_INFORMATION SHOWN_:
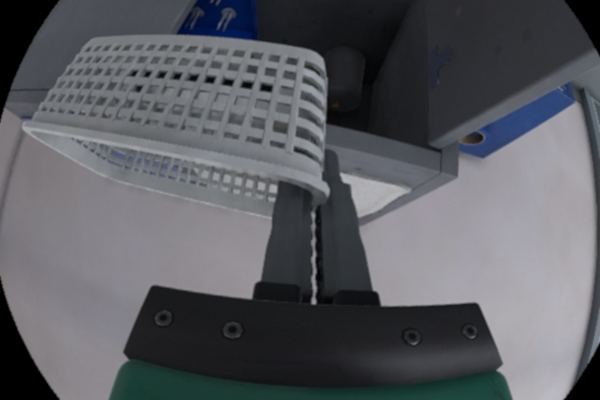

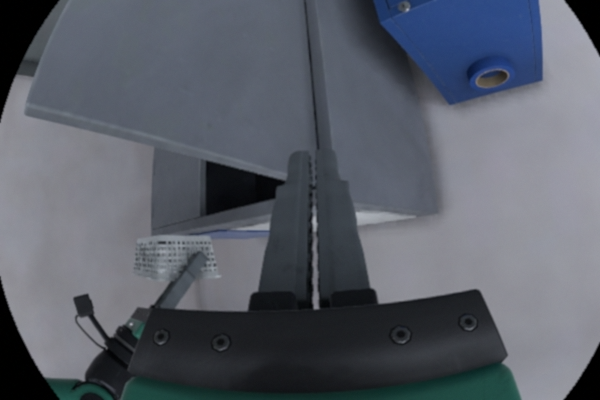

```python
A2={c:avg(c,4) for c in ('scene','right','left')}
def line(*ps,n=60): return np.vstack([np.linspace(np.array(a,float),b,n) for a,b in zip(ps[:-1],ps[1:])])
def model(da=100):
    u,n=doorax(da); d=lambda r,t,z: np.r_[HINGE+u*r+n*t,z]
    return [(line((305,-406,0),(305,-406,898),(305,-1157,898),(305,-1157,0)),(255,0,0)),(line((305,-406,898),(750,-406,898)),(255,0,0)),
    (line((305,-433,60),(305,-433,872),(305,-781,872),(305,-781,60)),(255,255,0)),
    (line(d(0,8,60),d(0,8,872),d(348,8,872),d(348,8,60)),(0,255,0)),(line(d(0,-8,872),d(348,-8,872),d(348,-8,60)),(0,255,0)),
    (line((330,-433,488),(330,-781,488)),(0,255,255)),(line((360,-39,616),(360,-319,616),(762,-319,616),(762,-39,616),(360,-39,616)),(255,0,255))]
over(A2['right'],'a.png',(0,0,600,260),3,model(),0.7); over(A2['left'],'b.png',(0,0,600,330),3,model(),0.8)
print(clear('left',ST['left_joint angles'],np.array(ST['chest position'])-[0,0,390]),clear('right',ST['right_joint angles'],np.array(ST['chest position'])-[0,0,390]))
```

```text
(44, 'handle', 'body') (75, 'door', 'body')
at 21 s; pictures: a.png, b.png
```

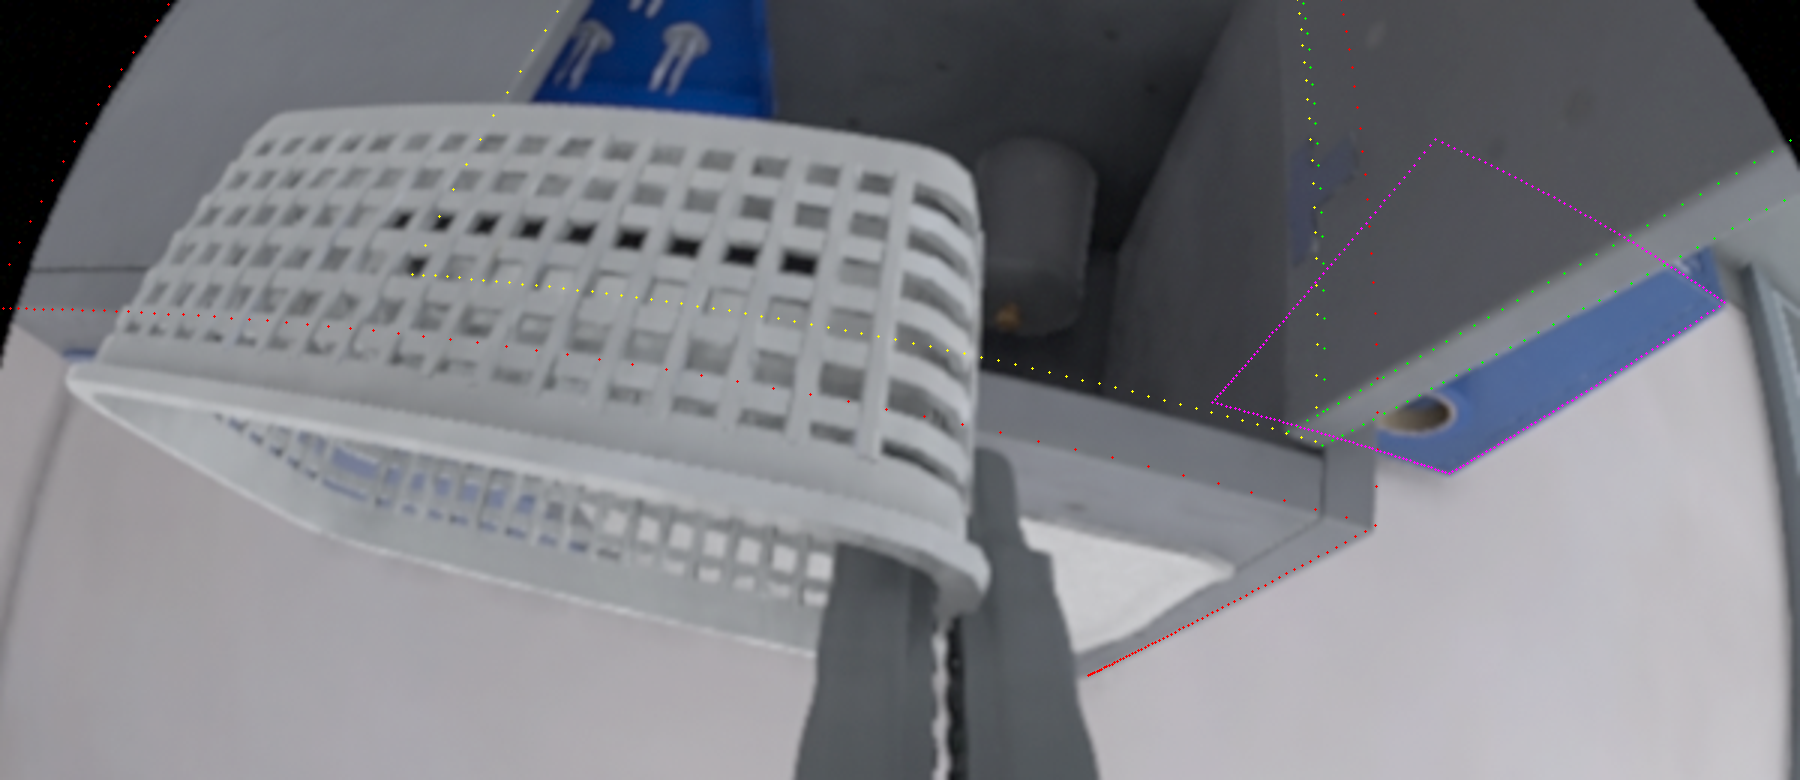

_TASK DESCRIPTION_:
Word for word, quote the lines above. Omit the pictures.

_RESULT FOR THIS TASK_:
```python
A2={c:avg(c,4) for c in ('scene','right','left')}
def line(*ps,n=60): return np.vstack([np.linspace(np.array(a,float),b,n) for a,b in zip(ps[:-1],ps[1:])])
def model(da=100):
    u,n=doorax(da); d=lambda r,t,z: np.r_[HINGE+u*r+n*t,z]
    return [(line((305,-406,0),(305,-406,898),(305,-1157,898),(305,-1157,0)),(255,0,0)),(line((305,-406,898),(750,-406,898)),(255,0,0)),
    (line((305,-433,60),(305,-433,872),(305,-781,872),(305,-781,60)),(255,255,0)),
    (line(d(0,8,60),d(0,8,872),d(348,8,872),d(348,8,60)),(0,255,0)),(line(d(0,-8,872),d(348,-8,872),d(348,-8,60)),(0,255,0)),
    (line((330,-433,488),(330,-781,488)),(0,255,255)),(line((360,-39,616),(360,-319,616),(762,-319,616),(762,-39,616),(360,-39,616)),(255,0,255))]
over(A2['right'],'a.png',(0,0,600,260),3,model(),0.7); over(A2['left'],'b.png',(0,0,600,330),3,model(),0.8)
print(clear('left',ST['left_joint angles'],np.array(ST['chest position'])-[0,0,390]),clear('right',ST['right_joint angles'],np.array(ST['chest position'])-[0,0,390]))
```

```text
(44, 'handle', 'body') (75, 'door', 'body')
at 21 s; pictures: a.png, b.png
```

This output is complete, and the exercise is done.